Dressed in all black, two guns in hand, and a grin that looked like it belonged in hell.

“You dey run?” he asked, pointing the nozzle to my forehead. “After you kill my brother?”

I didn’t beg. I just looked at him. Calm. Chest burning, but eyes steady.

“He died because he was stupid,” I said. “And you’ll die because you think you’re smarter.”

He paused.

That’s when G-Wire, hidden in the ceiling trapdoor, opened fire.

TA-TA-TA-TA!

Two of Taye’s boys dropped. The girls ran out screaming. I grabbed a knife from the mini bar and slashed at Taye’s leg. He fired blindly, grazing my shoulder. I tackled him. We rolled on the floor, blood mixing with broken glass and betrayal.

I don’t know how long we fought. Maybe minutes. Maybe years.

But in the end, he was lying flat, bleeding from the stomach, gasping.

“You… you think this ends here?” he whispered, eyes fading.

I crouched beside him.

“This doesn’t end. It only repeats. But not with me.”

Then I stood, breathing hard, blood dripping from my mouth, and walked away.

That night, I didn’t go to the hospital. I drove straight to Baba Tunde.

He was waiting outside, lantern in hand.

“You survive,” he said. “But you no be man again. You be ghost now.”
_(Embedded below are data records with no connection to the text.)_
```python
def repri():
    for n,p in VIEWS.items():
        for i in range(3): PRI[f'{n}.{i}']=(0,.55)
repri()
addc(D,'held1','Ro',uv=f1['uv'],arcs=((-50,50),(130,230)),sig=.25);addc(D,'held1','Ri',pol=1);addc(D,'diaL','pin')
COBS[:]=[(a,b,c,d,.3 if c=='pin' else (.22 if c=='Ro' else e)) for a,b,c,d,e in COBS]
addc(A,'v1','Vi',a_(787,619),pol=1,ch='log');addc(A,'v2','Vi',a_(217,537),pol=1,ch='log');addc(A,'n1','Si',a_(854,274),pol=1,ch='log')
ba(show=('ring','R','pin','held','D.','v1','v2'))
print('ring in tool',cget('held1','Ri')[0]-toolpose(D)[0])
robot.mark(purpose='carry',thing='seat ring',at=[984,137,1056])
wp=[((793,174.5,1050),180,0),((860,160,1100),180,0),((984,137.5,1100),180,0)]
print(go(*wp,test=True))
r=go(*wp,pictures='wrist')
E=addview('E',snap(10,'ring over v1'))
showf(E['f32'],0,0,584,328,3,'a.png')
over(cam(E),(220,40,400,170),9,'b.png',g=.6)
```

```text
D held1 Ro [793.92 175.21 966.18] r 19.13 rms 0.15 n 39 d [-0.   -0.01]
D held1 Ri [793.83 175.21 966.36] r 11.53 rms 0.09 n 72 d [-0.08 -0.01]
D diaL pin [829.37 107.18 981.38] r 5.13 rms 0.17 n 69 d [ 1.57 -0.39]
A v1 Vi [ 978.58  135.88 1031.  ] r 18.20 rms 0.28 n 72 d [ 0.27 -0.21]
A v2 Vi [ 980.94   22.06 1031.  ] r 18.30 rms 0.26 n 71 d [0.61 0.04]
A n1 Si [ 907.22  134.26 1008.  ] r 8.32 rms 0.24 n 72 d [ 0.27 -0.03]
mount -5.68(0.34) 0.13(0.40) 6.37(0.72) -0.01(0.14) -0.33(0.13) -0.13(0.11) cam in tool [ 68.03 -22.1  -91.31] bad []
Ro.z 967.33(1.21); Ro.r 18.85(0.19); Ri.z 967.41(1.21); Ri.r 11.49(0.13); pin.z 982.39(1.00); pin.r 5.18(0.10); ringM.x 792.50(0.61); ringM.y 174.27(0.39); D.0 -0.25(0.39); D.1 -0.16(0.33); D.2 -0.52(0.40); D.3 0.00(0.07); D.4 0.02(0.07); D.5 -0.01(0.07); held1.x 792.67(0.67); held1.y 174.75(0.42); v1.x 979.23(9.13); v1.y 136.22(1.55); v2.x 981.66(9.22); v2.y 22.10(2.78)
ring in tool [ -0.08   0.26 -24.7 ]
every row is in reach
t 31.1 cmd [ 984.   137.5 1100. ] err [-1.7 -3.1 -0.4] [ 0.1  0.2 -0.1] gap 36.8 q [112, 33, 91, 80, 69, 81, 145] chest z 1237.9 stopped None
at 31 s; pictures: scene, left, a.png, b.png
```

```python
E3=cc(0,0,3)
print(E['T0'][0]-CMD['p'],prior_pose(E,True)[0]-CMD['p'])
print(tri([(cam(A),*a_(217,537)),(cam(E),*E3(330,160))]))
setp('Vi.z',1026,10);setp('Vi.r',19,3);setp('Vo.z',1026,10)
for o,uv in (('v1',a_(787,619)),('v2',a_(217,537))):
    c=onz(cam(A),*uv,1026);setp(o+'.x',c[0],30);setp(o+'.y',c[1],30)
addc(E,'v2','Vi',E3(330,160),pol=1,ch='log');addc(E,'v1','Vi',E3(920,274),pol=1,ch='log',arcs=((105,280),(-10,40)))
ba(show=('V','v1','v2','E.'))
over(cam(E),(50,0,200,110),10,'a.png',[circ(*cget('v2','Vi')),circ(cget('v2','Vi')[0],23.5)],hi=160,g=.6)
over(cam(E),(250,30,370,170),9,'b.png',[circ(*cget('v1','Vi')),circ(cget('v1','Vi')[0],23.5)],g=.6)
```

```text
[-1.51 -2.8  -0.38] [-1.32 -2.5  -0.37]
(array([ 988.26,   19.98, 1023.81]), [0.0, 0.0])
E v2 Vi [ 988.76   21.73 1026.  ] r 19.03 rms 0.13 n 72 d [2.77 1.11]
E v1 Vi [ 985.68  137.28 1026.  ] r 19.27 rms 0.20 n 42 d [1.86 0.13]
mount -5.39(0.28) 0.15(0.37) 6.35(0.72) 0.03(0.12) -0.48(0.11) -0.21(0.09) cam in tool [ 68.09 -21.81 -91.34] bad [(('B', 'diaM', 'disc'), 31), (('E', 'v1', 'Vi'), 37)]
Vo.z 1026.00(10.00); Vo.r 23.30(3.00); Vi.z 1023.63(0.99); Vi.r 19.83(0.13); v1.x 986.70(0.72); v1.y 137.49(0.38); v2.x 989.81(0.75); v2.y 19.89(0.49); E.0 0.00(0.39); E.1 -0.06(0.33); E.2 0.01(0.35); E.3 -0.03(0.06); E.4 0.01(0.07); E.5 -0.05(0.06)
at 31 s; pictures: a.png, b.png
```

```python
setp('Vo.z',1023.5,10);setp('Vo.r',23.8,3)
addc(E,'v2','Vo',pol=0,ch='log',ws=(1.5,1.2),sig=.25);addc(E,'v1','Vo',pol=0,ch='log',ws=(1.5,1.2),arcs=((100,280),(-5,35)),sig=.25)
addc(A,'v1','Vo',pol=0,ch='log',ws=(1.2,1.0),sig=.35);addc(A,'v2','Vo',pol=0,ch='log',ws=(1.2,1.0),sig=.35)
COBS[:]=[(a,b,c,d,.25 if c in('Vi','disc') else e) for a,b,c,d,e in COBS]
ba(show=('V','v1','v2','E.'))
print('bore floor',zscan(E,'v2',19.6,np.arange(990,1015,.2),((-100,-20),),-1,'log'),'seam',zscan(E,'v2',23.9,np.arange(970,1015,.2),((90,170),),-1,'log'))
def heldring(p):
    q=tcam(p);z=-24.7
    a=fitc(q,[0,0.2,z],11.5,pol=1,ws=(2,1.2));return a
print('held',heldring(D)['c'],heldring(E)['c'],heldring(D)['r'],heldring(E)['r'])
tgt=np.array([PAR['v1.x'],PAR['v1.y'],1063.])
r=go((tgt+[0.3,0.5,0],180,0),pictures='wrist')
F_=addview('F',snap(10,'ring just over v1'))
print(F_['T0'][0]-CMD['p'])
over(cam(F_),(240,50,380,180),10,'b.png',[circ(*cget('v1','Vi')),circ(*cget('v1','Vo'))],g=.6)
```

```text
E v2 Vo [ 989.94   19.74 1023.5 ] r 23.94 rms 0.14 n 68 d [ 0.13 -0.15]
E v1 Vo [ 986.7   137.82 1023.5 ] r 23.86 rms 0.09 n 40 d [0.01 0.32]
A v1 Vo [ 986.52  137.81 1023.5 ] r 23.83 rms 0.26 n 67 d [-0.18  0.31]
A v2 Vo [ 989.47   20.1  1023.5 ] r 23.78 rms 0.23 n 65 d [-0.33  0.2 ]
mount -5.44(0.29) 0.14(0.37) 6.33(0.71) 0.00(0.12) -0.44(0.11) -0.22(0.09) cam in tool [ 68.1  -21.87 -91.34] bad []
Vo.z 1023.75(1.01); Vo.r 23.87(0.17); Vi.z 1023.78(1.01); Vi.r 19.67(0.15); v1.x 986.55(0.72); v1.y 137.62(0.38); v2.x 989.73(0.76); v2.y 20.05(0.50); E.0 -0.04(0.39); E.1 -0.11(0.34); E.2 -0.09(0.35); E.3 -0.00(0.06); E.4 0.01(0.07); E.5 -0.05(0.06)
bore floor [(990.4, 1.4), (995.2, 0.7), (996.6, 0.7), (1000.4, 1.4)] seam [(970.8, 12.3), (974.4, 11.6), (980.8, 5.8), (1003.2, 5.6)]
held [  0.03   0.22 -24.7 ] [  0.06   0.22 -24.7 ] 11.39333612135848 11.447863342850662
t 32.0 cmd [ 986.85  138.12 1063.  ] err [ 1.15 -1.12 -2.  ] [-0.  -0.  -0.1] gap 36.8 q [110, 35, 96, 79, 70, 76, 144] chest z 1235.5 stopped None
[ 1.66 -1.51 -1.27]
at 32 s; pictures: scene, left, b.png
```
I looked at him, confused.

“What do you mean?”

He smiled. “To stay alive, you must die. Spiritually. You must vanish. Change name. Burn the past. Or the earth go collect you.”

I nodded.

And that was the day Bobo the Yahoo Prince died.

I disappeared.

Sold my cars. Transferred my houses to ghost companies. Burned the ledger. Sent my mother and sisters to Canada. Deleted all social media. Stopped clubbing. Stopped scamming.

Started watching the sun rise again—not as a king, but as a man finally ready to pay his debts.

But peace doesn’t last forever.

And some ghosts refuse to stay buried.